Generation of Low Absolute Energy Spread Electron Beams in Laser Wakefield Acceleration Using Tightly Focused Laser through Near-Ionization-Threshold Injection


Abstract in English

An enhanced ionization injection scheme using a tightly focused laser pulse with intensity near the ionization potential to trigger the injection process in a mismatched pre-plasma channel has been proposed and examined via multi-dimensional particle-in-cell simulations. The core idea of the proposed scheme is to lower the energy spread of trapped beams by shortening the injection distance. We have established theory to precisely predict the injection distance, as well as the ionization degree of injection atoms/ions, electron yield and ionized charge.
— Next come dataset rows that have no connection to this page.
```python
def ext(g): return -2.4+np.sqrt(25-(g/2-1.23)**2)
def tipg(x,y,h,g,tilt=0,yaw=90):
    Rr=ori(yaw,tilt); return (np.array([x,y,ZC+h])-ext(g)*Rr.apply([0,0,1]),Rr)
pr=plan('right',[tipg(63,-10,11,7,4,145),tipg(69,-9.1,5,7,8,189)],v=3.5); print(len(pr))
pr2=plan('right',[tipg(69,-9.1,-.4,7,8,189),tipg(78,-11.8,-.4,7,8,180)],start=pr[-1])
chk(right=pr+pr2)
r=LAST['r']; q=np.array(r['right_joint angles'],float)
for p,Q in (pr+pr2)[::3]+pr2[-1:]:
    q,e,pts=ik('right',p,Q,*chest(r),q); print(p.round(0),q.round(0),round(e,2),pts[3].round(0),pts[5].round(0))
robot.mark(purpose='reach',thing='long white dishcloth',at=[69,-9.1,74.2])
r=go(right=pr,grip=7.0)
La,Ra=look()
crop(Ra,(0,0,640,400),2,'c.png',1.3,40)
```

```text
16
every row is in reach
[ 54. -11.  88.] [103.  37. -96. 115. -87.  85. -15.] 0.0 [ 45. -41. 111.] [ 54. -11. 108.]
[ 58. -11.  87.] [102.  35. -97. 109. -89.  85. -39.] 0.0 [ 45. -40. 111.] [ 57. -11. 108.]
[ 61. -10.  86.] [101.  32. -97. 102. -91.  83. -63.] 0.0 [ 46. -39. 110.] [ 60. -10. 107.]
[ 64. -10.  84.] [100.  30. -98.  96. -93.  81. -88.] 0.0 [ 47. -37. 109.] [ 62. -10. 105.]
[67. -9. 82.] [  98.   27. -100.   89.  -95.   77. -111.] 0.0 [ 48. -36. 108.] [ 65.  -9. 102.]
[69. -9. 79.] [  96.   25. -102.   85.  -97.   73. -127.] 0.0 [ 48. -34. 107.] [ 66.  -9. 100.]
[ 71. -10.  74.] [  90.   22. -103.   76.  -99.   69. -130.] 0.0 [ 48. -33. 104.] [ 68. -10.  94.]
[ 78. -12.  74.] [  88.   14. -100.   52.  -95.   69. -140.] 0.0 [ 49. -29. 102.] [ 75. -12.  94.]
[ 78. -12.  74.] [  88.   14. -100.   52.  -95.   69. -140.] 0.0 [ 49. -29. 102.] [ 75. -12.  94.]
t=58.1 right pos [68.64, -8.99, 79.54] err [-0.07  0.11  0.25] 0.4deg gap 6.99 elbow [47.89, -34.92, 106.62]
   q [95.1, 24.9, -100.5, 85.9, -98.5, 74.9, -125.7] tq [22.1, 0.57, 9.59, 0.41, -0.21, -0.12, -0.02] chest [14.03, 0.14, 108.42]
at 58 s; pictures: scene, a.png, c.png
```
We have found relation between injection distance and laser and plasma parameters, giving a strategy to control injection distance hence optimizing beams energy spread. In the presented simulation example, we have investigated the whole injection and acceleration in detail and found some unique features of the injection scheme, like multi-bunch injection, unique longitudinal phase-space distribution, etc. Ultimate electron beam has a relative energy spread (rms) down to 1.4% with its peak energy 190 MeV and charge 1.7 pC. The changing trend of beam energy spread indicates that longer acceleration may further lower the energy spread down to less than 1%, which may have potential in applications related to future coherent light source driven by laser-plasma accelerators.